本書では、心の痛みと向き合えば常に一流の結果が出せる!として最高の能力を発揮するタフな心を作る33の秘策が紹介されています。恐怖は誰もが抱く感情です。恐怖は人間が動物として生命を維持し、生き抜くために必要な感情です。恐怖を感じなければ危険を察知することができないので、生命の危機に直面することになります。誰もが同じように恐怖を感じます。問題は、恐怖によって沸き起こるノンフローの状態をうまくコントロールできるかという点にあります。人間は他の動物よりも思考が発達しているので、私たちの思考パターンがより多くの恐怖を生み出します。しかし、どのような思考パターンが、自分に恐怖思考を起こしているか、ということに気づくことで、恐れを鎮める方法が見えてくると言うのです。そして、13の思考パターンを知れば恐怖は克服できるとされています。

  1. 未来志向・・・不確実さへの恐怖⇒無我夢中で行動するには先を読まないことも大切(今、ここ、自分に集中する)
  2. 期待思考・・・妄想への恐怖⇒①周りに環境・出来事・人が存在しているという事実②その環境・出来事・人の情報に自分の脳が意味づけを行っているという事実③その意味付けによって自分の中に何らかの感情が生じているという事実を意識する
  3. 勝利思考・・・敗北への恐怖⇒他人・社会に認められたい、勝ちにこだわるほど敗北への恐怖が強まる
  4. 疑念思考・・・裏切りへの恐怖⇒理屈抜きでただただ人を信じてみる
  5. 過去思考・・・新しさへの恐怖⇒新しさを求めない人に未来はない=新しいことをする恐怖に気づく→過去思考に気づく→可能性を考える→実際に行動してみる→新しい体感を持つ
  6. 安定思考・・・変化への恐怖=安定志向がある人に限って心は不安定⇒外部の変化に対して、個人や組織が変化を起こしていくことが生き残りには必須→チャレンジ精神を持つ
  7. 獲得思考・・・喪失への恐怖⇒自分に自信がないから持っているもので評価を上げようとしている→何かを捨てるということは失うことではなく自由を得るということ
  8. 帰属思考・・・孤独への恐怖=帰属を求めれば求めるほど孤独への恐怖は強まる⇒他者に依存することでしか喜びを感じられなくなる→自分が幸せだと自分が考えれば、それが幸せなんだ
  9. 比較思考・・・他者への恐怖=人は劣っていても優れていても恐怖を感じる→他者との違いに面白さを感じながら行動し、自信を作る
  10. 評価思考・・・優劣への恐怖=他者からの評価をバネにする人は常にエネルギー不足→他人と全く別の人間であるということに価値がある→時には自分を愛することも一つの手
  11. ポジティブ思考・・・ネガティブさへの恐怖=ポジティブ思考至上主義がネガティブへの恐怖を生み心のエネルギーをそぐ⇒ポジティブもネガティブも人が勝手に物事に意味づけしたもの→あるがままの自分で立ち向かうのがベスト
  12. 成功思考・・・失敗への恐怖=成功を強くほど失敗の恐怖から逃れられない⇒成功も失敗も脳の認知機能による意味付けにすぎない→成功とは自分がベストを尽くした時に得られる満足感のことだ→自然体でやるべきことだけを一所懸命に満足できるようにやる
  13. 結果思考・・・不達成への恐怖=結果をイメージして自信を付けようとするのは逆効果→結果をイメージするのではなく心の状態をよくすることをイメージする→外界の出来事や人からの評価などに関係なく、自分の心の状態は、自分で切り替えられるという確信が自信を作る

人間は、恐怖や不安があるからこそ、生命の安全を維持できるのです。

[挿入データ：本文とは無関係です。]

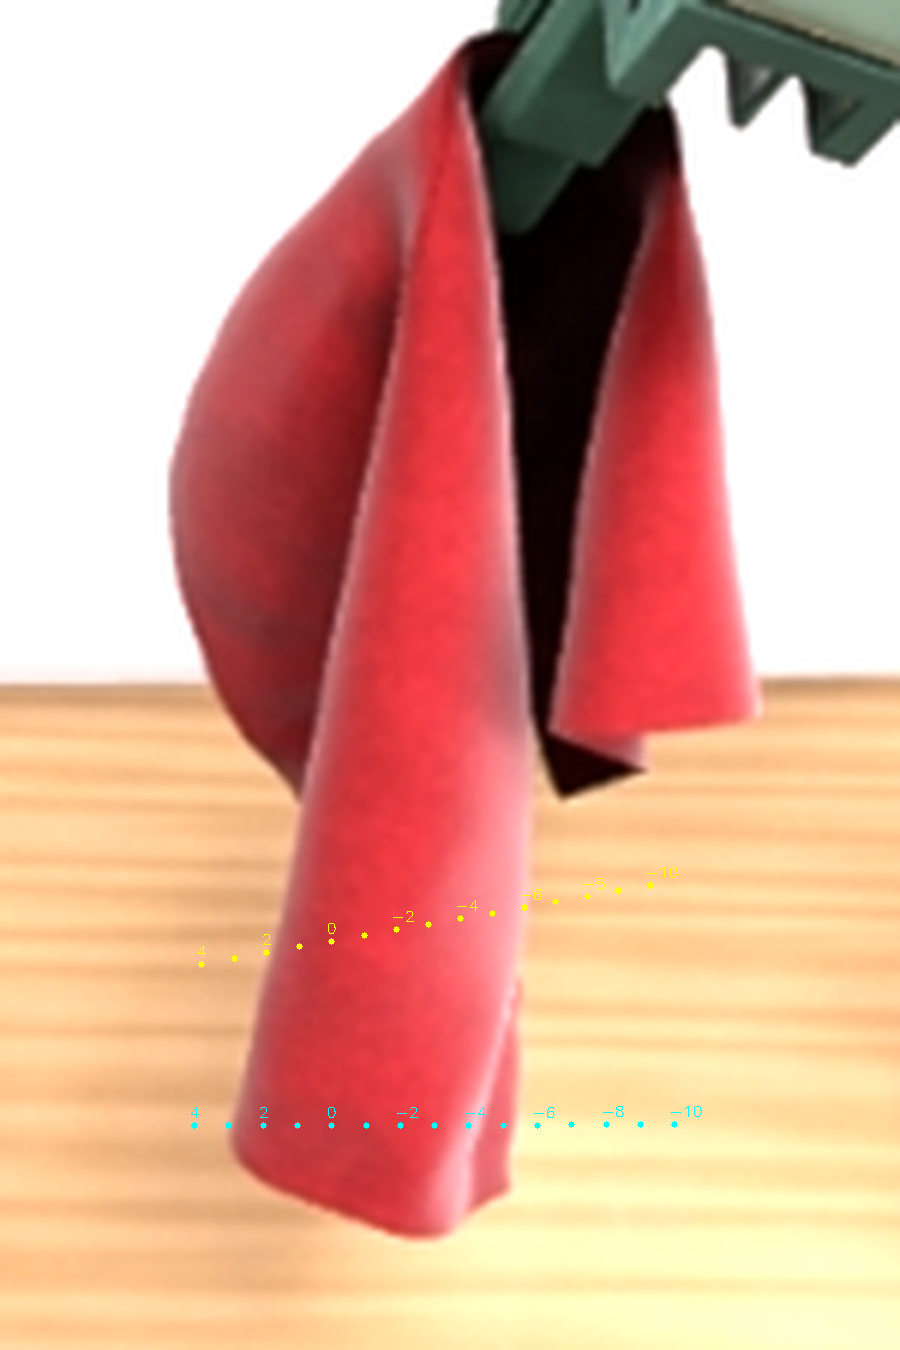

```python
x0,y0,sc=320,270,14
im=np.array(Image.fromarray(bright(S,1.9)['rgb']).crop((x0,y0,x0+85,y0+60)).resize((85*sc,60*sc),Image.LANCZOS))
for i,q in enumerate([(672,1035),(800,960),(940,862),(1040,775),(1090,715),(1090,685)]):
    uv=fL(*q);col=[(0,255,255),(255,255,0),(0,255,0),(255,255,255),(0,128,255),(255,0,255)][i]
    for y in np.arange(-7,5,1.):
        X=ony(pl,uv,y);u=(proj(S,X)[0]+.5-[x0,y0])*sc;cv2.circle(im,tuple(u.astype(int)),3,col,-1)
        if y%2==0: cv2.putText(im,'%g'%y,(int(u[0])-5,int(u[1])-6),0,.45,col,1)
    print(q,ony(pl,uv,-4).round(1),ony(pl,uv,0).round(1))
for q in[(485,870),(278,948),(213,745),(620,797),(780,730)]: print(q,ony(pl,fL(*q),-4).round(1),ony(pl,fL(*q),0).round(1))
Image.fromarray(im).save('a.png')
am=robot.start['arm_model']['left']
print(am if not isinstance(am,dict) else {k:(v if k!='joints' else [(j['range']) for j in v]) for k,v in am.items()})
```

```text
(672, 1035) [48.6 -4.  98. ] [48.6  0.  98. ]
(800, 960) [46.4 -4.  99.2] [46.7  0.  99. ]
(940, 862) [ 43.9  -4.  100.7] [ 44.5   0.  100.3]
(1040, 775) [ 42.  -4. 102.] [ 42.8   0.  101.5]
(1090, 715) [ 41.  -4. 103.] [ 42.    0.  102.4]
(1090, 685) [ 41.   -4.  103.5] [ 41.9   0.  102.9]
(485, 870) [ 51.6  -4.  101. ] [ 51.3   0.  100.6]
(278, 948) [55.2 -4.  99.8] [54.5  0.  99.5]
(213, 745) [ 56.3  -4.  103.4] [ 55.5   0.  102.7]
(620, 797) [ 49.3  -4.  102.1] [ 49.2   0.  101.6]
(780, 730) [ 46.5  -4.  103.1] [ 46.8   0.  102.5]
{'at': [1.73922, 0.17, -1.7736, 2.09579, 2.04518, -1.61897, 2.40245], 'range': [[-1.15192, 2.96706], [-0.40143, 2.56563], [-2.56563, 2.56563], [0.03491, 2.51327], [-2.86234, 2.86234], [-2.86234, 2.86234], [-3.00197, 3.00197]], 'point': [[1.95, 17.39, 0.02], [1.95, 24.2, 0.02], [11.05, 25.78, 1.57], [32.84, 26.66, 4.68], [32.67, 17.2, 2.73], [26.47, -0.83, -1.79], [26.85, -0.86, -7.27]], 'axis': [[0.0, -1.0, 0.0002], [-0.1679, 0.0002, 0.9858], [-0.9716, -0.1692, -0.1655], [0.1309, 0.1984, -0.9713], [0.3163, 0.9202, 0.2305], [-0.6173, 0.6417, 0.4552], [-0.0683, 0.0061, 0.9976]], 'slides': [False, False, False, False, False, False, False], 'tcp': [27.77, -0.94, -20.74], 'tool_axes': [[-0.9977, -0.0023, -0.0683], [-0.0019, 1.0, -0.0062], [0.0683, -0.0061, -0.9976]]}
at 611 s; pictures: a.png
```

今回の新型コロナウイルスのことで言えば、新型コロナに対する恐怖や不安があることによって強制されなくても自主的に外出を控え自粛するのです。恐れの感情があるからこそ、秩序も保たれるのです。一人一人の中に無秩序への恐怖があることによって、社会の秩序を保持していくことができるのです。

著者は言います。

「恐怖や不安などの感情に気づく→そのような感情を生み出している自分の思考パターンに気づき受け入れる→新しい思考で心をフローな状態にする→やるべきことを考え明確にする→それを実行する。

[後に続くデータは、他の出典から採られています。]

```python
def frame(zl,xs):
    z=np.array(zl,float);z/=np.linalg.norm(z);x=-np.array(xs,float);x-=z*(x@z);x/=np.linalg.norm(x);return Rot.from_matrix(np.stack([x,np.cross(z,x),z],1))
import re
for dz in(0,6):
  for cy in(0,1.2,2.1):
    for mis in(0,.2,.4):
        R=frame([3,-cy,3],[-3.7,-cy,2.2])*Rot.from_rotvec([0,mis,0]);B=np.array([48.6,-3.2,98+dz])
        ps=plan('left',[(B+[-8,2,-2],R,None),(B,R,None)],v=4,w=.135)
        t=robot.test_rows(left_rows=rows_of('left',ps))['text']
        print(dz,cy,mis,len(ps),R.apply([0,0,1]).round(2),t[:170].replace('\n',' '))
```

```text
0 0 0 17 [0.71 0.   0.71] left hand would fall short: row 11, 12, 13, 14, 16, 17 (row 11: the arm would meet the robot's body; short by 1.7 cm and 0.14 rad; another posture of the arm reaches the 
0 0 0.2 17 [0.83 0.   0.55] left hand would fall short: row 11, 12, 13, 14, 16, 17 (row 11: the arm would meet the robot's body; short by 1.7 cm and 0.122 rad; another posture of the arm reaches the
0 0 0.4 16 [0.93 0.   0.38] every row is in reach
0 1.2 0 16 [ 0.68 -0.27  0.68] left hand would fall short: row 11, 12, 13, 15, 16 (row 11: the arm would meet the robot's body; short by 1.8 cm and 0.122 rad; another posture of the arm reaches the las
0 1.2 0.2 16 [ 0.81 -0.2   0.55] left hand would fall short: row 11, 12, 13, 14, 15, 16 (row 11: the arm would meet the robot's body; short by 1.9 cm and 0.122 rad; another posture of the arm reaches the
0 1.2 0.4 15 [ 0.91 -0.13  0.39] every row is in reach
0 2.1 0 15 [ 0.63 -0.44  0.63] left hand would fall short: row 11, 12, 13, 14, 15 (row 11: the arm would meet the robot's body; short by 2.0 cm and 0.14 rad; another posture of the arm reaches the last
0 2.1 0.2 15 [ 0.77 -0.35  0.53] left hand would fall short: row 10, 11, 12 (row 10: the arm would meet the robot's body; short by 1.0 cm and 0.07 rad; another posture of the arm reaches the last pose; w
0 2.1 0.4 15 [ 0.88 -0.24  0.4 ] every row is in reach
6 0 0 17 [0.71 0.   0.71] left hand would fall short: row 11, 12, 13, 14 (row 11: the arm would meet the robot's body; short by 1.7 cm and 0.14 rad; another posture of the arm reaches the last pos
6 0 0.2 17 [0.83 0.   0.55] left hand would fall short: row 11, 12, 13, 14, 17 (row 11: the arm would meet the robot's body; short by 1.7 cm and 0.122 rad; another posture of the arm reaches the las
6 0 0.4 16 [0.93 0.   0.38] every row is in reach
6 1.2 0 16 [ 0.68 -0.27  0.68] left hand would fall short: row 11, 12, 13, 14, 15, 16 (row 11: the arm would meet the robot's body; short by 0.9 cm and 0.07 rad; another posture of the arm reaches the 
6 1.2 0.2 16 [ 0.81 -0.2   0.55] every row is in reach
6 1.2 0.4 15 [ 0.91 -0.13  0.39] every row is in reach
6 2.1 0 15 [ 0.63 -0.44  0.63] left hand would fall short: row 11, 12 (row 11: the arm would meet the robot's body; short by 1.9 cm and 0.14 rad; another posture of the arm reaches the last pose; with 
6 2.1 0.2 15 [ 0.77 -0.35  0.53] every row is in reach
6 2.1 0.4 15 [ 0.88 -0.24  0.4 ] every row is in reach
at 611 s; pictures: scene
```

これが恐怖とうまく付き合い、最高のパーフォーマンスをするために私が提案する最上のメソッドです。」

ビジネスマンにとって、恐怖を力に変えれば集中力や行動の質も高まり、最高のパーフォーマンスを発揮できるようになりますし、日常生活でも恐怖や不安を感じた時に上記13の思考パターンのどれに該当するかに目を向ければ、恐怖や不安をコントロールでき冷静になって物事に取り組めるようになると思います。